No dia seguinte, depois da minha reunião de negócios com os acionistas, quando o expediente chegou ao fim, me arrumei para sair de novo. Estava decidido a voltar àquela boate novamente e ter aquela mulher para mim. Assim que cheguei no local, encontrei Louren na ala de baixo limpando uma das mesas tranquilamente.
Aproximei-me a cumprimentando, mas ela me ignorou. Então, me sentei em um dos bancos do bar, observando-a de cima a baixo. Que bunda essa mulher tem. Imaginei-me lhe dando uns tapas em um momento de intimidade. Céus, como estou pensando nisso aqui neste local? Ainda por cima, na frente dos outros.
Depois que ela terminou o serviço nas mesas, seguiu com a bandeja para o balcão. Quando seu celular tocou, ela saiu para fora para atender. Resolvi ir atrás dela. Não posso desperdiçar nenhuma chance. Assim que cheguei mais perto, percebi que a própria está bem nervosa, conversando com a pessoa do outro lado da linha.
- O que foi que aconteceu dessa vez? Não me diga que eles voltaram a te procurar?
Ela passa a mão em seus cabelos negros completamente nervosa! Julgo que deve ser grave o que aconteceu. Louren se expressou assustada quando a pessoa revela algo.
- Eles fizeram o quê? Isso é tudo culpa sua, Luan... fica se metendo com essa gente que não presta! Eu não posso te ajudar. Onde arrumarei todo esse dinheiro? Espero que a nossa mãe esteja bem, pois se ela passar mal por sua culpa, e algo acontecer, vou te culpar para o resto da vida por isso. Falo com você quando eu chegar em casa, eu preciso desligar, tenho que trabalhar...
Louren desliga o seu celular. Notei que, pela situação que ela passa, a coisa deve ser bem grave! Ela solta um suspiro fundo e diz olhando para o céu desesperada.
- Meu Deus!? Onde arrumarei todo esse dinheiro? Meu irmão realmente é um filho da puta! Que minha mãe me perdoe por chamá-lo assim, por que ele tinha que se meter com essas pessoas?
Sei que ela está passando por um momento delicado com muitas coisas acontecendo em sua vida, mas eu não perderia essa oportunidade por nada. Era agora ou nunca. Aproximei-me mais e disse:
- Talvez eu seja a solução para os seus problemas, Louren. Posso arrumar o dinheiro que você precisa!

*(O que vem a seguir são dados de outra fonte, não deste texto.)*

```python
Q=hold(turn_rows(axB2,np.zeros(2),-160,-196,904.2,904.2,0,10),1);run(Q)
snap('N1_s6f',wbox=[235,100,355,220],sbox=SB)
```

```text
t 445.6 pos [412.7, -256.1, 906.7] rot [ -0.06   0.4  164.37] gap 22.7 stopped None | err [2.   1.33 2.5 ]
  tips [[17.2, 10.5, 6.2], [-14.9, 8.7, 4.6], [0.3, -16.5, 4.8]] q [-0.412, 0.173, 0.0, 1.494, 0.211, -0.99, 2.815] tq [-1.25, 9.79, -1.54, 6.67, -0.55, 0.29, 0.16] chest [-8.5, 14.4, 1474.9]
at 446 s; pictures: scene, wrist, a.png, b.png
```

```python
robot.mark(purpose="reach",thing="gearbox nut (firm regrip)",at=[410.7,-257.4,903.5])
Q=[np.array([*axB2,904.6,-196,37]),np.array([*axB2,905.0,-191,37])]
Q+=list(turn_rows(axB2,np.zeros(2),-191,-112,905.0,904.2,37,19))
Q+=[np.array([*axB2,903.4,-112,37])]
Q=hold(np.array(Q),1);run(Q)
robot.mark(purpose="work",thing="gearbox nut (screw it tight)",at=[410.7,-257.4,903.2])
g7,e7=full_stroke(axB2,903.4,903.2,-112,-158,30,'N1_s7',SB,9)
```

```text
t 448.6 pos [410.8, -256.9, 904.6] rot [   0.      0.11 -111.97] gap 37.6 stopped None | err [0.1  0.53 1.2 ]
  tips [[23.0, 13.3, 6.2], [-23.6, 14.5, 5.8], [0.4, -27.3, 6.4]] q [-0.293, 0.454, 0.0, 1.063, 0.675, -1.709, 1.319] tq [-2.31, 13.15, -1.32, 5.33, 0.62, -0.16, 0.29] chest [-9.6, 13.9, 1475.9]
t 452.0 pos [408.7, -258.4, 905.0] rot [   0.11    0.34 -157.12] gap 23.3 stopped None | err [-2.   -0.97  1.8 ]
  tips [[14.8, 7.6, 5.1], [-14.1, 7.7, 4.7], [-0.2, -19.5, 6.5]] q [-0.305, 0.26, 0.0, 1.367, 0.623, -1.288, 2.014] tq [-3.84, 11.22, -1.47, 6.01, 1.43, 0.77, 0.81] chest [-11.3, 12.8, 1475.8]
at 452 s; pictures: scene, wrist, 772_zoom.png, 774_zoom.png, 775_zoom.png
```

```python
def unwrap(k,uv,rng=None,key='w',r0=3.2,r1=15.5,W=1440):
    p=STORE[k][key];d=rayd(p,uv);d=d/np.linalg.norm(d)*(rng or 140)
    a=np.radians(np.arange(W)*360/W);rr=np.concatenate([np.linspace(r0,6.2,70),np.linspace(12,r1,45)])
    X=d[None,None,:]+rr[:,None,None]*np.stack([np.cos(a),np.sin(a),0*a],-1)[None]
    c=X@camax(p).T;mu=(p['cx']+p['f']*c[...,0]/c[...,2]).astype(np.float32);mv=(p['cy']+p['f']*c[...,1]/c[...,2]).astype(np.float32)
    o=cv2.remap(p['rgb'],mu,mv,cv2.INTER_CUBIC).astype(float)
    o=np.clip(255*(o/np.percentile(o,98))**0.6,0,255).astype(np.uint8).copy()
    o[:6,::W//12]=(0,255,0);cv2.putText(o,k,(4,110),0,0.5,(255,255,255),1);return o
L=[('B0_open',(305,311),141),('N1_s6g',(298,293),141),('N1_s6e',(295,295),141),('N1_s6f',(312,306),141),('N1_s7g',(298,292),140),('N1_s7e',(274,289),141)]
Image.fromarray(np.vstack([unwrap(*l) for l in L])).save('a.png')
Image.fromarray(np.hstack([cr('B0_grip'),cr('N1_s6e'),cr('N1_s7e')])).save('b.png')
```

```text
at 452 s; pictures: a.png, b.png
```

Ela acaba tomando um susto ao perceber que estou ali e se vira me observando séria. Passa a língua nos lábios e responde.
- Eu não preciso da sua ajuda! Darei um jeito de resolver isso. Pare de ficar atrás de mim, já disse que não estou afim de você.
- Não me leve a mal, mas eu ouvi que se trata de muito dinheiro! Outra pessoa não pode te ajudar, nem mesmo o banco. - ela me encara séria e então responde, estreitando os olhos desconfiada.
- É a troco do que você iria me ajudar? Porque sei que isso você não fará de graça!
- Seja minha sugar baby! Cuidarei muito bem de você. Assine um contrato sexual comigo de dois anos, seja minha acompanhante de luxo, pois eu sempre gosto de estar acompanhado de uma bela mulher. Depois disso, você estará livre para viver sua vida de novo. Darei um tempo para você pensar sobre minha proposta.
Eu não deixei que ela me respondesse e me virei para sair de sua presença. Ela me observava de boca aberta, chocada com a audácia da minha proposta. Sempre fui direto no que quero, agora é apenas uma questão de tempo até que ela decida aceitar e se tornar minha nova sugar baby.